Eukaryotic genes are often interrupted by introns, which must be spliced out of gene transcripts for coding sequences to be fully expressed. The regulation of intron splicing can also play an important role in controlling gene expression (for reviews, see Black 2003; Faustino and Cooper 2003; Blencowe 2006). Because introns are often highly prevalent in genomes—mammals, for example, have an average of more than seven introns per gene (Roy and Gilbert 2006)—identifying individual instances of splicing regulation is not always straightforward. The hemiascomycetous yeasts, which include C. albicans and the well-studied model organism Saccharomyces cerevisiae, in contrast, have experienced exceptionally high rates of intron loss (Dujon 2006). As a result, only 5% of genes in S. cerevisiae contain introns, and most of these genes contain only one (Davis et al. 2000). The loss of introns within the S. cerevisiae lineage has not been random, and introns are now highly over-represented within certain gene categories (for example, see Ares et al. 1999). Thus, hemiascomycetous genomes may be highly enriched for introns that are retained because they confer a selective advantage, such as those introns involved in gene regulation. Consistent with this idea, there are several examples of regulated splicing in S. cerevisiae (for examples, see Engebrecht et al. 1991; Li et al. 1995; Nakagawa and Ogawa 1999; Davis et al. 2000; Vilardell et al. 2000; Preker et al. 2002), and recent studies have shown that a large but specific subset of S. cerevisiae introns is regulated in response to amino acid starvation (J. Pleiss, G. Whitworth, M. Berkessel, and C. Guthrie, in prep.).
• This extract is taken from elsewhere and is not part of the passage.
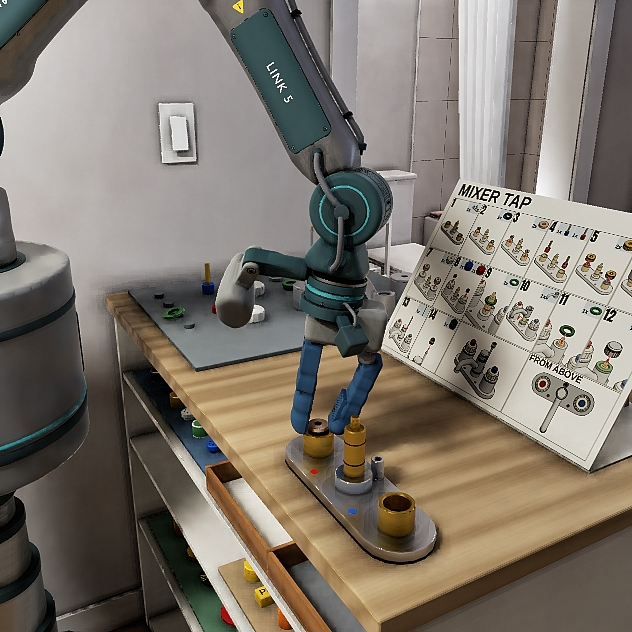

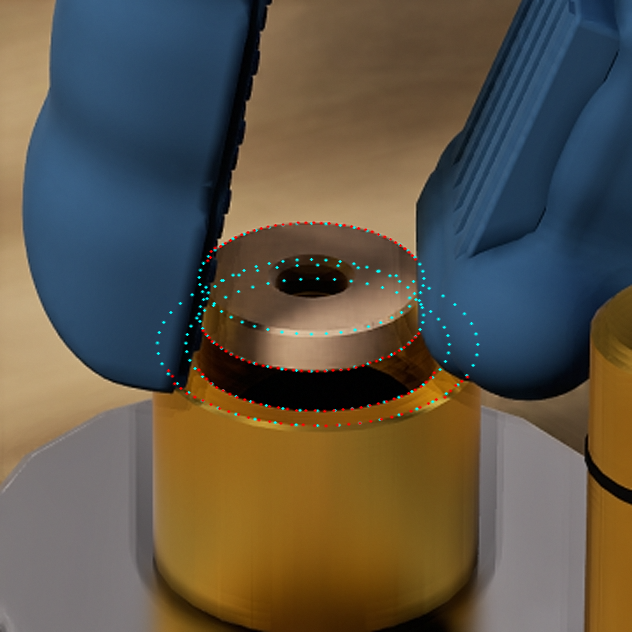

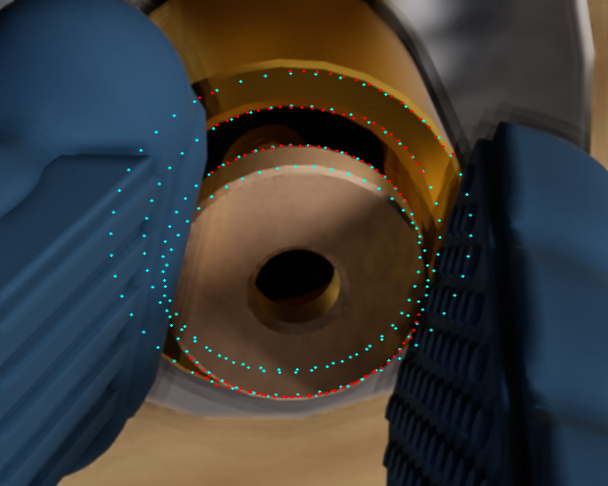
As in S. cerevisiae, introns are relatively uncommon in C. albicans, and we therefore believe an accurate annotation of these introns will be a useful tool for studying the role of splicing regulation in pathogenesis and other facets of C. albicans biology.

The genome of C. albicans strain SC5314 was recently sequenced using a whole-genome shotgun approach (Jones et al. 2004). A community-based effort involving multiple laboratories subsequently produced a hand-curated annotation of C. albicans coding sequences (Braun et al. 2005). To generate an accurate set of protein predictions for a eukaryotic genome, the introns must be defined with absolute precision. While efforts were made by the community to annotate the introns of C. albicans (including contributions from one of our laboratories), we have re-examined these annotations and have found they were incomplete and often inaccurate.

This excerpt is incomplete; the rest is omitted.